Climate change and the corporate scramble for the Arctic

Climate change and the corporate scramble for the Arctic

Support our journalism. Become a Patron!
May 14, 2012
 

This is the second of a two-part feature examining the impact of climate change on the Arctic. Part I examined the uses of the colonial imagination of the Arctic. 

Many of the winter months of 2012 were among the warmest on record. The warming of our winters is an unsettling trend.

For example, in the Arctic Report Card, researchers concluded that in 2008, “Autumn temperatures in the Arctic are at record levels, the Arctic Ocean is getting warmer and less salty as sea ice melts and reindeer herds appear to be declining.” In 2010, the same group of scientists concluded that a return to previous Arctic conditions was unlikely.

And as our planet continues to warm up, we should be growing more terrified – for our planet and yes, selfishly, ourselves.

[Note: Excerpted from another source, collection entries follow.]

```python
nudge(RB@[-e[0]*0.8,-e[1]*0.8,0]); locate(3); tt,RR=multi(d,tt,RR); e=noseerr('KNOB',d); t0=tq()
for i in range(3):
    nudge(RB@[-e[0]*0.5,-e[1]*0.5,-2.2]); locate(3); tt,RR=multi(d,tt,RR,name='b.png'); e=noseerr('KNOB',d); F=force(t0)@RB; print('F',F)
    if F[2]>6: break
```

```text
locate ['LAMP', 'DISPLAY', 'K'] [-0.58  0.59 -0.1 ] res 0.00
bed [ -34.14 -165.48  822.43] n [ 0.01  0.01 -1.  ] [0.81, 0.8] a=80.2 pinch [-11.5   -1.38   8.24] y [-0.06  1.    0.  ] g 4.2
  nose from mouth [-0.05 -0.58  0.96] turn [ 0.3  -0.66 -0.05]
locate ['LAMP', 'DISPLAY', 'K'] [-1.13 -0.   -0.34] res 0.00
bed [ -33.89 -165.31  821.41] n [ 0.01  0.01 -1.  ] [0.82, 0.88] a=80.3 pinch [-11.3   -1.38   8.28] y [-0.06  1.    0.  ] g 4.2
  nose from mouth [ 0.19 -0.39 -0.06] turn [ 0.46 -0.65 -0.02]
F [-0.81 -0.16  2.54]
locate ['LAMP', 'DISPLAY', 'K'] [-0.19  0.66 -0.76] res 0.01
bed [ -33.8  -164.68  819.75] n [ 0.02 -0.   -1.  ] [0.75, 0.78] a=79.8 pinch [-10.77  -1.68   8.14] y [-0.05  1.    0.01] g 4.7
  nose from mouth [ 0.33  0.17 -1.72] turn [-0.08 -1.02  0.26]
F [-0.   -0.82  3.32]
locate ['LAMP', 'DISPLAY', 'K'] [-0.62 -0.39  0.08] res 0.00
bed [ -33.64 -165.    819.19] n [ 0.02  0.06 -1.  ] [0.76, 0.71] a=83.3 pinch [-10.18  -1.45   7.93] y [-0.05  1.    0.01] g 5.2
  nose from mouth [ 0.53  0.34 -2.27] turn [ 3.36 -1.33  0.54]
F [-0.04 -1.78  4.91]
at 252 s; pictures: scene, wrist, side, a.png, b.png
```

As the world gets warmer, our ice and frozen earth begin to melt. While this may benefit countries and corporations interested in profiting off of Arctic resource extraction, the harm to Mother Earth and the Indigenous peoples of the Arctic cannot be undone.

In December 2011, scientists with the International Arctic Research Centre at the University of Alaska Fairbanks announced that they have discovered unprecedented plumes of methane gas bubbling to the surface of the Arctic Ocean. Methane is a greenhouse which has 20 times more potent than its cousin carbon dioxide. As reported in the Independent:

“Scientists estimate that there are hundreds of millions of tons of methane gas locked away beneath the Arctic permafrost, which extends from the mainland into the seabed of the relatively shallow sea of the East Siberian Arctic Shelf. One of the greatest fears is that with the disappearance of the Arctic sea ice in summer, and rapidly rising temperatures across the entire Arctic region, which are already melting the Siberian permafrost, the trapped methane could be suddenly released into the atmosphere leading to rapid and severe climate change.”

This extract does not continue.